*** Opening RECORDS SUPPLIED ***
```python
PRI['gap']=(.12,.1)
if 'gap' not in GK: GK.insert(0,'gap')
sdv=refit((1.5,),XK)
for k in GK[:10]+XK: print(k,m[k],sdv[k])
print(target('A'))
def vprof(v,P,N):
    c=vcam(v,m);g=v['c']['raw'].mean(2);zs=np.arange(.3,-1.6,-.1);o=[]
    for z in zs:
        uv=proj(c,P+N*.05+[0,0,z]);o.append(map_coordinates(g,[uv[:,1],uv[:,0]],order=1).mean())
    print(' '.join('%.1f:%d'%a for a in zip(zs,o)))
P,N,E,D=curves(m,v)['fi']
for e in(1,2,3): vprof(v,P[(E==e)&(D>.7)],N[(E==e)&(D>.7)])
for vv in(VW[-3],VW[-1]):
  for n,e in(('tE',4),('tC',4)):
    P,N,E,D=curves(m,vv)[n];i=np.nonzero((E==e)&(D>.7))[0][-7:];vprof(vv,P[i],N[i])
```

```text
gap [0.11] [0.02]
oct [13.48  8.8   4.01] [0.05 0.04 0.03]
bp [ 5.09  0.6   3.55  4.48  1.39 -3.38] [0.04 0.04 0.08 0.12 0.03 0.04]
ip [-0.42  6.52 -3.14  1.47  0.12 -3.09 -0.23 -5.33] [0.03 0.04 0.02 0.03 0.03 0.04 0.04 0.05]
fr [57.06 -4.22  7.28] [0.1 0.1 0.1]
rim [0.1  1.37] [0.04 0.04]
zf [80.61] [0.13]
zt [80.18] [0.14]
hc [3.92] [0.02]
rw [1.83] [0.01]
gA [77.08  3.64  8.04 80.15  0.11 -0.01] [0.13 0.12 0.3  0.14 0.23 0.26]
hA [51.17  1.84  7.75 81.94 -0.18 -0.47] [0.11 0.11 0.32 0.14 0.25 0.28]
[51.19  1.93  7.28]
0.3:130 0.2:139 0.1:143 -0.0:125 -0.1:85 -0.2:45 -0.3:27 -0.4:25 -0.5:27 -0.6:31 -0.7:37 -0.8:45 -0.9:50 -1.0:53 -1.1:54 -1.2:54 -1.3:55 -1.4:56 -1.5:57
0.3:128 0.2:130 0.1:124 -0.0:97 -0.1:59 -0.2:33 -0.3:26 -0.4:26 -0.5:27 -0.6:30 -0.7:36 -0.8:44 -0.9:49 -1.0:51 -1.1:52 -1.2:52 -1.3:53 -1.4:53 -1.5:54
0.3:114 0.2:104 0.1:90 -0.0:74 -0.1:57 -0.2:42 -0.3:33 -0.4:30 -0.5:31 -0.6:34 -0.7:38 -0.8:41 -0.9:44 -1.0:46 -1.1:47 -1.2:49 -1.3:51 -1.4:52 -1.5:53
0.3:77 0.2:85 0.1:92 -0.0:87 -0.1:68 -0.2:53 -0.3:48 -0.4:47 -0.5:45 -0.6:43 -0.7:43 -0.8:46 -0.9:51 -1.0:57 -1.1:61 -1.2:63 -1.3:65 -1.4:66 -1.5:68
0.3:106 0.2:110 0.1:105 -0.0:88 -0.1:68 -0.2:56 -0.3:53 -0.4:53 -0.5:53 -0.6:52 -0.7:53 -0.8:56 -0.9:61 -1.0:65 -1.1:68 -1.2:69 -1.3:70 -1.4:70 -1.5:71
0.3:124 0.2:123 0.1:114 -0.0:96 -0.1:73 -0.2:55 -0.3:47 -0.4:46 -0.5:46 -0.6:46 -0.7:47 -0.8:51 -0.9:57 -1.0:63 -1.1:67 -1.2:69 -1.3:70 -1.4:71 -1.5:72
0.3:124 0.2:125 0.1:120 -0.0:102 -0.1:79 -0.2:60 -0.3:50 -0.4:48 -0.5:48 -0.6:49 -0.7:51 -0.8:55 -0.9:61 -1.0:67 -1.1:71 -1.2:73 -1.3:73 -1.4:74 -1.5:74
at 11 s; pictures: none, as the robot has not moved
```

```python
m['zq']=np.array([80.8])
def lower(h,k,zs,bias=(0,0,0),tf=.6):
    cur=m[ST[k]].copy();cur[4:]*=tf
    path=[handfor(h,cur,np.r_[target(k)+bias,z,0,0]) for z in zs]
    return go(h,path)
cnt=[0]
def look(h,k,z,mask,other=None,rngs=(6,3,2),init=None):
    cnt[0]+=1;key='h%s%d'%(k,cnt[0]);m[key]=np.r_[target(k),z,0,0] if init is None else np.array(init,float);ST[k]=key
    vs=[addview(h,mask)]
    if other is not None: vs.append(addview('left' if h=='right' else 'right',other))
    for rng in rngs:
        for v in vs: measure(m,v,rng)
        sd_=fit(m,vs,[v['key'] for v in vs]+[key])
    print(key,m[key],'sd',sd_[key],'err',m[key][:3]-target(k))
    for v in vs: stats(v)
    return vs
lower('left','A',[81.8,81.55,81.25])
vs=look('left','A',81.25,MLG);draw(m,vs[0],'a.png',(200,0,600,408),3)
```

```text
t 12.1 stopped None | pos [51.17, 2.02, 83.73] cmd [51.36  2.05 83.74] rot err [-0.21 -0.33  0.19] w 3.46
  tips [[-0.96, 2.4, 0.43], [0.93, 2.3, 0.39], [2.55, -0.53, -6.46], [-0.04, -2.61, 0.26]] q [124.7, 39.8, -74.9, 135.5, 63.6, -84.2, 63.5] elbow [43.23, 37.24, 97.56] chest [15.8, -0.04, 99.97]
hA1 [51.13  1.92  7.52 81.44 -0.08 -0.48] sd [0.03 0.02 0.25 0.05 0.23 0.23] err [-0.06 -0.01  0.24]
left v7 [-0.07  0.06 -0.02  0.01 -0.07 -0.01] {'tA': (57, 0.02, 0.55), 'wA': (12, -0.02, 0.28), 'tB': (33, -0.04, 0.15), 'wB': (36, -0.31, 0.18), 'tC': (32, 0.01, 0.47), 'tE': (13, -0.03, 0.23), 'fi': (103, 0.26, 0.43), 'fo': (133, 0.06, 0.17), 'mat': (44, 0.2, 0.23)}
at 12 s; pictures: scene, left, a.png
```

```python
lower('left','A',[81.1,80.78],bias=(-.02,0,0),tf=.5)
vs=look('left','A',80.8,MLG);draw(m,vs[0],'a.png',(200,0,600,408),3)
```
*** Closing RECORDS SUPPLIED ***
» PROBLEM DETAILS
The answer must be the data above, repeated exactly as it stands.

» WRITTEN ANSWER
```python
PRI['gap']=(.12,.1)
if 'gap' not in GK: GK.insert(0,'gap')
sdv=refit((1.5,),XK)
for k in GK[:10]+XK: print(k,m[k],sdv[k])
print(target('A'))
def vprof(v,P,N):
    c=vcam(v,m);g=v['c']['raw'].mean(2);zs=np.arange(.3,-1.6,-.1);o=[]
    for z in zs:
        uv=proj(c,P+N*.05+[0,0,z]);o.append(map_coordinates(g,[uv[:,1],uv[:,0]],order=1).mean())
    print(' '.join('%.1f:%d'%a for a in zip(zs,o)))
P,N,E,D=curves(m,v)['fi']
for e in(1,2,3): vprof(v,P[(E==e)&(D>.7)],N[(E==e)&(D>.7)])
for vv in(VW[-3],VW[-1]):
  for n,e in(('tE',4),('tC',4)):
    P,N,E,D=curves(m,vv)[n];i=np.nonzero((E==e)&(D>.7))[0][-7:];vprof(vv,P[i],N[i])
```

```text
gap [0.11] [0.02]
oct [13.48  8.8   4.01] [0.05 0.04 0.03]
bp [ 5.09  0.6   3.55  4.48  1.39 -3.38] [0.04 0.04 0.08 0.12 0.03 0.04]
ip [-0.42  6.52 -3.14  1.47  0.12 -3.09 -0.23 -5.33] [0.03 0.04 0.02 0.03 0.03 0.04 0.04 0.05]
fr [57.06 -4.22  7.28] [0.1 0.1 0.1]
rim [0.1  1.37] [0.04 0.04]
zf [80.61] [0.13]
zt [80.18] [0.14]
hc [3.92] [0.02]
rw [1.83] [0.01]
gA [77.08  3.64  8.04 80.15  0.11 -0.01] [0.13 0.12 0.3  0.14 0.23 0.26]
hA [51.17  1.84  7.75 81.94 -0.18 -0.47] [0.11 0.11 0.32 0.14 0.25 0.28]
[51.19  1.93  7.28]
0.3:130 0.2:139 0.1:143 -0.0:125 -0.1:85 -0.2:45 -0.3:27 -0.4:25 -0.5:27 -0.6:31 -0.7:37 -0.8:45 -0.9:50 -1.0:53 -1.1:54 -1.2:54 -1.3:55 -1.4:56 -1.5:57
0.3:128 0.2:130 0.1:124 -0.0:97 -0.1:59 -0.2:33 -0.3:26 -0.4:26 -0.5:27 -0.6:30 -0.7:36 -0.8:44 -0.9:49 -1.0:51 -1.1:52 -1.2:52 -1.3:53 -1.4:53 -1.5:54
0.3:114 0.2:104 0.1:90 -0.0:74 -0.1:57 -0.2:42 -0.3:33 -0.4:30 -0.5:31 -0.6:34 -0.7:38 -0.8:41 -0.9:44 -1.0:46 -1.1:47 -1.2:49 -1.3:51 -1.4:52 -1.5:53
0.3:77 0.2:85 0.1:92 -0.0:87 -0.1:68 -0.2:53 -0.3:48 -0.4:47 -0.5:45 -0.6:43 -0.7:43 -0.8:46 -0.9:51 -1.0:57 -1.1:61 -1.2:63 -1.3:65 -1.4:66 -1.5:68
0.3:106 0.2:110 0.1:105 -0.0:88 -0.1:68 -0.2:56 -0.3:53 -0.4:53 -0.5:53 -0.6:52 -0.7:53 -0.8:56 -0.9:61 -1.0:65 -1.1:68 -1.2:69 -1.3:70 -1.4:70 -1.5:71
0.3:124 0.2:123 0.1:114 -0.0:96 -0.1:73 -0.2:55 -0.3:47 -0.4:46 -0.5:46 -0.6:46 -0.7:47 -0.8:51 -0.9:57 -1.0:63 -1.1:67 -1.2:69 -1.3:70 -1.4:71 -1.5:72
0.3:124 0.2:125 0.1:120 -0.0:102 -0.1:79 -0.2:60 -0.3:50 -0.4:48 -0.5:48 -0.6:49 -0.7:51 -0.8:55 -0.9:61 -1.0:67 -1.1:71 -1.2:73 -1.3:73 -1.4:74 -1.5:74
at 11 s; pictures: none, as the robot has not moved
```

```python
m['zq']=np.array([80.8])
def lower(h,k,zs,bias=(0,0,0),tf=.6):
    cur=m[ST[k]].copy();cur[4:]*=tf
    path=[handfor(h,cur,np.r_[target(k)+bias,z,0,0]) for z in zs]
    return go(h,path)
cnt=[0]
def look(h,k,z,mask,other=None,rngs=(6,3,2),init=None):
    cnt[0]+=1;key='h%s%d'%(k,cnt[0]);m[key]=np.r_[target(k),z,0,0] if init is None else np.array(init,float);ST[k]=key
    vs=[addview(h,mask)]
    if other is not None: vs.append(addview('left' if h=='right' else 'right',other))
    for rng in rngs:
        for v in vs: measure(m,v,rng)
        sd_=fit(m,vs,[v['key'] for v in vs]+[key])
    print(key,m[key],'sd',sd_[key],'err',m[key][:3]-target(k))
    for v in vs: stats(v)
    return vs
lower('left','A',[81.8,81.55,81.25])
vs=look('left','A',81.25,MLG);draw(m,vs[0],'a.png',(200,0,600,408),3)
```

```text
t 12.1 stopped None | pos [51.17, 2.02, 83.73] cmd [51.36  2.05 83.74] rot err [-0.21 -0.33  0.19] w 3.46
  tips [[-0.96, 2.4, 0.43], [0.93, 2.3, 0.39], [2.55, -0.53, -6.46], [-0.04, -2.61, 0.26]] q [124.7, 39.8, -74.9, 135.5, 63.6, -84.2, 63.5] elbow [43.23, 37.24, 97.56] chest [15.8, -0.04, 99.97]
hA1 [51.13  1.92  7.52 81.44 -0.08 -0.48] sd [0.03 0.02 0.25 0.05 0.23 0.23] err [-0.06 -0.01  0.24]
left v7 [-0.07  0.06 -0.02  0.01 -0.07 -0.01] {'tA': (57, 0.02, 0.55), 'wA': (12, -0.02, 0.28), 'tB': (33, -0.04, 0.15), 'wB': (36, -0.31, 0.18), 'tC': (32, 0.01, 0.47), 'tE': (13, -0.03, 0.23), 'fi': (103, 0.26, 0.43), 'fo': (133, 0.06, 0.17), 'mat': (44, 0.2, 0.23)}
at 12 s; pictures: scene, left, a.png
```

```python
lower('left','A',[81.1,80.78],bias=(-.02,0,0),tf=.5)
vs=look('left','A',80.8,MLG);draw(m,vs[0],'a.png',(200,0,600,408),3)
```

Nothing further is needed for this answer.